Ya, take a cylinder and push the sides outwards (The brass case expanding out to the chamber) it's going to contract in length right?
 
So. you trimmed first, eh? :)

Next time around, measure them, and if they are not too far out of spec, leave them alone until the first firing cycle sizes them to your chamber. Probably woud not hurt you to have some idea what the actual dimensions of YOUR chamber are, too, so you will know if there is actually any need to worry about the cases being over length.

But, as the others are saying, it's really not a big deal coming up a bit short. Seat the bullets out a bit further, add a bit of powder to get the same compression, if using black powder, otherwise, live and learn.

There was a guy that was working on a brass stretcher, which sounds like a joke but isn't. He was posting on the ASSRA forum and it was a draw type die that lengthened the cases for when you could not get brass that was quite long enough. Straight wall cases only. Hydraulic. Expensive. Such was the thinking in his particular world (BPCR, IIRC).

Cheers
Trev
 
Trev, I bought one of those ( Kal-Max ) stretchers. I've never used it :). Interestingly it's made in Canada. I also bought one of the $40 stretchers from Buffalo Arms to play wih. It just uses your reloading press. It works well but thins the case mouth more than I'd like. I've never used it except to see how i works.

I like my brass to be as long as the chamber if possible.

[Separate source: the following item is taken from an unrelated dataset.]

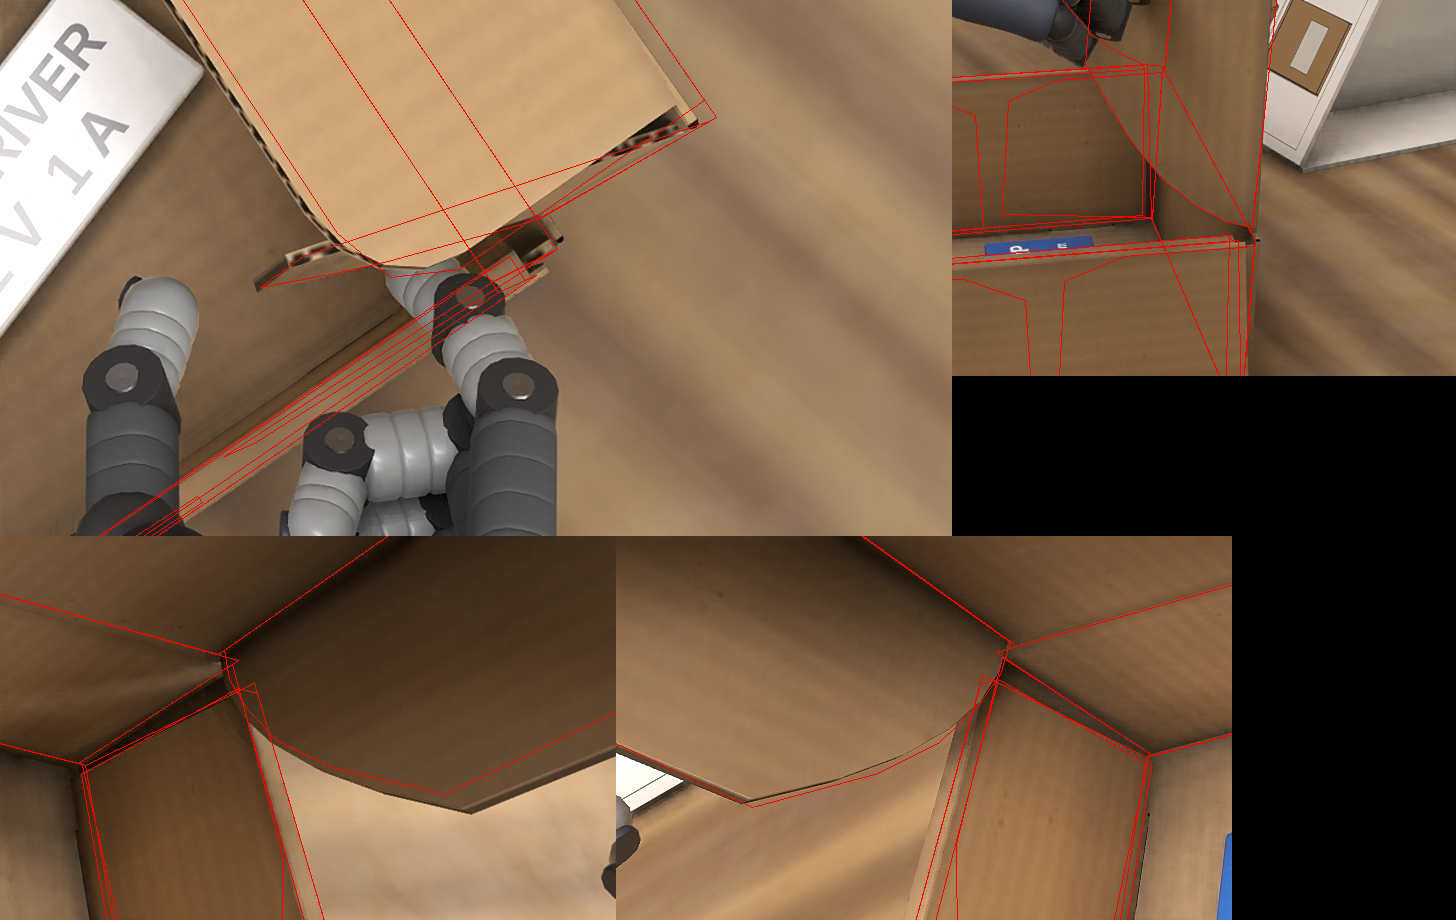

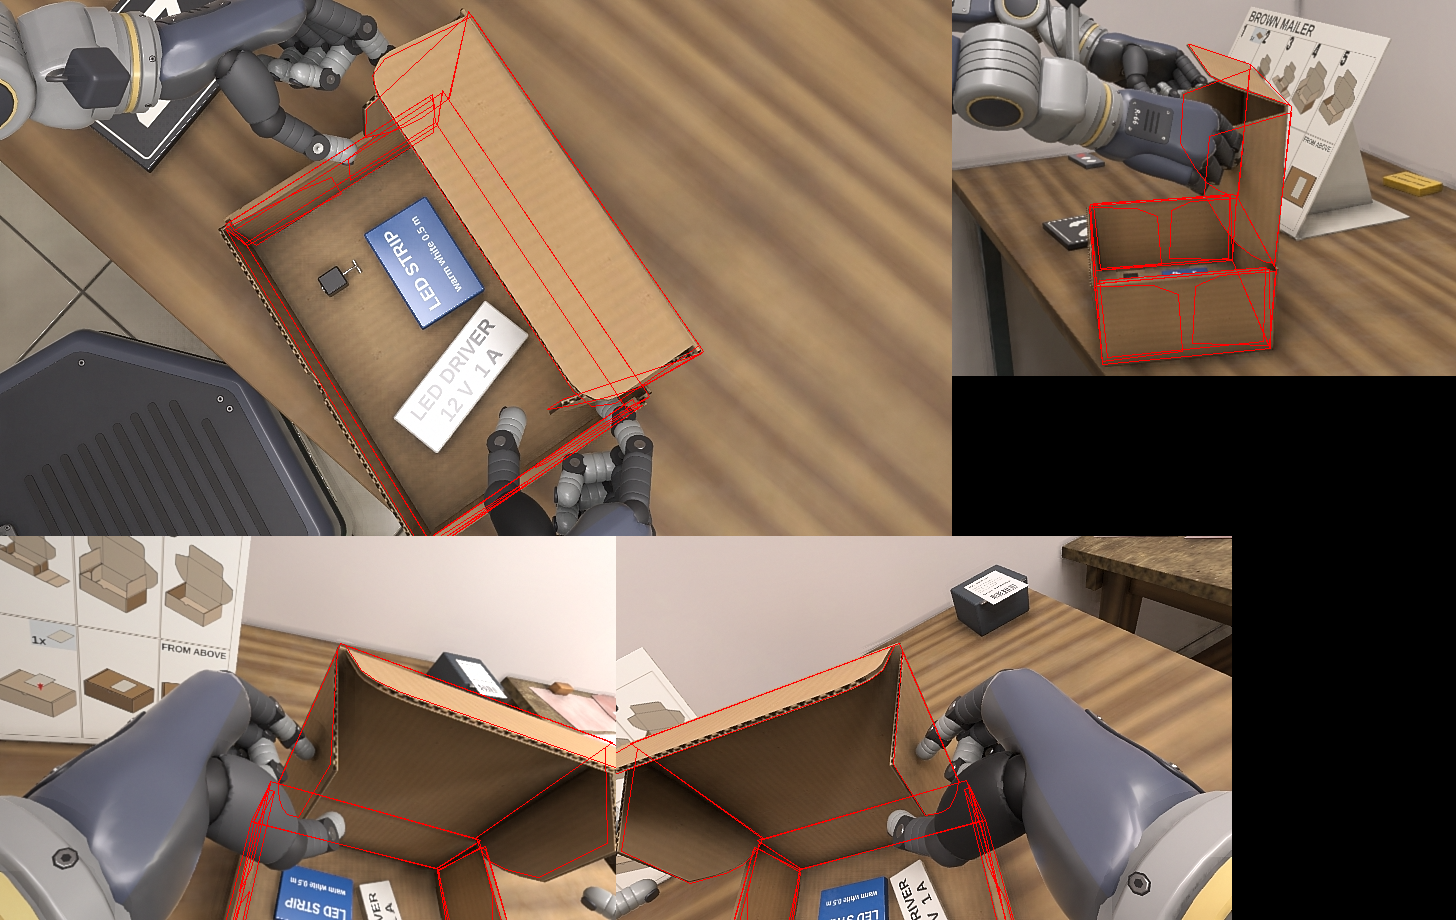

The easiest and best way IMHO, if you have a long chamber, is to buy longer brass and trim i down. In this case .45-90. Interestingly, most of the .45-70 chambers I've measured are too long ( C. Sharps and Browning BPCR especially ), probably for liability when guys shoot hotrod smokeless loads out of them. The Shiloh chambers seem to be a lot closer to spec.

Seating the bullet out with a lube groove at the case mouth seems to work well too with short brass. No so much for paper patching :)

Chris.
 
My Shiloh chamber measures 2.111, and my Remington brass after fire forming is mostly 2.088, with a few at 2.092 at the longest, so I don't trim at all.
I have experimented with stretching brass with the $40.00 tool, and it does work well, but I found with brass at near maximum length, the cases would stretch, requiring trimming.
With the shorter brass, I don't get any stretching at all. I don't resize my brass either, so it doesn't get worked much.
 
Thankyou Gents ,in retrospect it all makes sense now . All my previous reloading has been bottleneck cases where trimming was eventually reqd or when making wildcat calibers.The next lot of brass I try will get fire formed au natural and then I will go from there.With this rifle I intend only to neck resize the first half inch at most and expand for tension .I haven't had any chambering issues to date .Lots more to read up on and experiment with to have something ready for fall to try and make some meat with this smoke pole.